Se exhiben distintas credenciales, de la secundaria y de la Universidad. Una foto de cuando navegaban ella y Dolores Castro en el barco italiano Argentina rumbo a España, en 1950. Y en la misma página, en formato mínimo, está aquella foto tomada en la Catedral en la que pueden ser identificados —aunque el pie no detalla sino a Rosario Castellanos y Dolores Castro— Efrén Hernández, Emilio Carballido, Sergio Magaña y Marco Antonio Millán, como el grupo que participaba en la revista América.
Se le mira en Acapulco o en el Cañón del Sumidero; en su boda con Ricardo Guerra, embarazada de Gabriel, con sus hijastros Ricky y Juan Pablo Guerra, en sus diversos estudios, con el rector Ignacio Chávez o con Rubén Bonifaz Nuño y Agustín Yáñez, o con Salvador Elizondo o su gran amigo Raúl Ortiz… Está aquella foto famosa tomada en Rectoría de la UNAM en que se le ve rodeada por Carlos Valdés, Juan Rulfo, José Emilio Pacheco, Juan García Ponce y Alberto Dallal.
Y están los textos que aprovechan el material rescatado: Diana del Ángel hace una detallada semblanza; ella misma y Diego Alcázar revisan la poesía; Laurette Godinas examina la narrativa y el teatro; Andrea H. Reyes se detiene en la escritura ensayística, y Diego Alcázar habla de su labor institucional. Se reproducen, aquí y allá, portadas y contratos de los libros. Hay, finalmente, una cronología.

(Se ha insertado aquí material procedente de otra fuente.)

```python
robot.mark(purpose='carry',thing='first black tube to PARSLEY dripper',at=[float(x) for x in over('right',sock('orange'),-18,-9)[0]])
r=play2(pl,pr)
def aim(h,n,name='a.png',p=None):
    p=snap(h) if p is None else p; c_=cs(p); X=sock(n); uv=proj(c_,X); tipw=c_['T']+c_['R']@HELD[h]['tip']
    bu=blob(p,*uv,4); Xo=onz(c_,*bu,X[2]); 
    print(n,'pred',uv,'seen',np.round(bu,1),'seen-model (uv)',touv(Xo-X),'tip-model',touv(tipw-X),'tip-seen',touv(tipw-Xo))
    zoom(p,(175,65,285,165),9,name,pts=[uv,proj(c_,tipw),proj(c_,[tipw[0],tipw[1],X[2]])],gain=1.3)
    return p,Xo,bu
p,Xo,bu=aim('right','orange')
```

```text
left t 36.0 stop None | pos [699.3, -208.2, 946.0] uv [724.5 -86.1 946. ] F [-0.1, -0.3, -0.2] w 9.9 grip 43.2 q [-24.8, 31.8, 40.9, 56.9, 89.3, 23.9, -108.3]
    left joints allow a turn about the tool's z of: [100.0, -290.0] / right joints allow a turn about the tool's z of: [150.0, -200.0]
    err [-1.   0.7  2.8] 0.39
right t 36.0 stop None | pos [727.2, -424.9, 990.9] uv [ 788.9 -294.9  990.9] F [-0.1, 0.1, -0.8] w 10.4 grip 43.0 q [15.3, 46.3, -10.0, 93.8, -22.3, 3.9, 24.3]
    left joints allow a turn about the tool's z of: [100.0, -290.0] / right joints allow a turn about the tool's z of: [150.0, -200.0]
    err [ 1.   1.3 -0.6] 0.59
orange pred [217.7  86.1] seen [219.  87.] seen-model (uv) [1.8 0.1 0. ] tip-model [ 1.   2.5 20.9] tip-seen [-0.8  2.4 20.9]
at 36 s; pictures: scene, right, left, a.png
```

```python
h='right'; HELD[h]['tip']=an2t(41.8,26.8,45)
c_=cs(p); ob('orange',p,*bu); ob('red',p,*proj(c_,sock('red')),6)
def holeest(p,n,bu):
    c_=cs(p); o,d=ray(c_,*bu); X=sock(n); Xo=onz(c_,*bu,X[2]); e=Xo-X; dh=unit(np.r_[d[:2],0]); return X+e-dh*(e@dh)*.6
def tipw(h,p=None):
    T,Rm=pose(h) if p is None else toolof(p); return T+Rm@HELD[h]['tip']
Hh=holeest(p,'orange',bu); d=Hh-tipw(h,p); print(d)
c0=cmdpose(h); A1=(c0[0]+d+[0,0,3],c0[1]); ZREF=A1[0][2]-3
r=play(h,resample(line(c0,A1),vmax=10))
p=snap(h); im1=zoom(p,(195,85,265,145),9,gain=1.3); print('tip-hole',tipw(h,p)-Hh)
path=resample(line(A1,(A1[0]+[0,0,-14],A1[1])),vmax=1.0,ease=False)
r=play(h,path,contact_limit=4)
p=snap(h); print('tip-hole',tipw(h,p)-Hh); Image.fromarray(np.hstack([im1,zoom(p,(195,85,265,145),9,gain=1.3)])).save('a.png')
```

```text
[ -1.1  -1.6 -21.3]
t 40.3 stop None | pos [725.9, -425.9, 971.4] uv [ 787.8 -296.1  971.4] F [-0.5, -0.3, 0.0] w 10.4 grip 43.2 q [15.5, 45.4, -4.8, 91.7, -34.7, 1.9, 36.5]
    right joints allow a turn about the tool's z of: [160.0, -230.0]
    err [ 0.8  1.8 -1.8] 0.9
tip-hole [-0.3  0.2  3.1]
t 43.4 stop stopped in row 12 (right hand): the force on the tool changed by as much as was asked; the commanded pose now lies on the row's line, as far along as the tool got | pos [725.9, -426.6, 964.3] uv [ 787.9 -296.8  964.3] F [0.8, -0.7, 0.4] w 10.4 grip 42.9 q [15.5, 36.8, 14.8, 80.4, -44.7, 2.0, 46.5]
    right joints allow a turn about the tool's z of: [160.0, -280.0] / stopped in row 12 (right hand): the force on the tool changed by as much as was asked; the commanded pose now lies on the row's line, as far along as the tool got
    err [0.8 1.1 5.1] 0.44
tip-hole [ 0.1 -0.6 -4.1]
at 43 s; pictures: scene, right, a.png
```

Todo ello, textos e imágenes, constituyen un retrato integral de la autora. Y se vuelven un marco adecuado para escucharla de nuevo, como cuando dice: “Los acontecimientos que me suceden son, vistos desde fuera, insignificantes. A semejanza de la mujer honrada, carezco de historia. Y, excepto la de escribir, no sustento ningunas otras convicciones. Y, excepto la de escribir, no confieso ninguna otra pasión” (p. 53).
Destaca una cita más, que acaso desdice la percepción que entonces tenía Rosario Castellanos del recibimiento dado a su obra, acaso oscurecida por otras experiencias literarias que en la época parecían más importantes, y que con el tiempo se han deslucido. Eso que quizá era cierto en los años sesenta, no lo es ahora, donde se le valora, pienso yo, debidamente. Pero antes no era así, por lo que comentó: “Decir que he transitado de la poesía a la prosa (narrativa y crítica) es suponer que los lectores, esa especie en cuya extinción los que escribimos no queremos resignarnos a creer, conocen mis libros. Pero la experiencia me indica que tal suposición es muy aventurada y, para ser más exactos, falsa. Que los lectores, si aún existen, habrán ejercido su profesión en otros textos, y que mis obras no se han difundido tanto como yo quisiera” (p. 87).
Rosario Castellanos es leída y se difunde. Tiene lectores que conocen bien sus libros, a los que vuelven una y otra vez. Trasciende a su centenario con gran presencia; como ella diría, viva y coleando.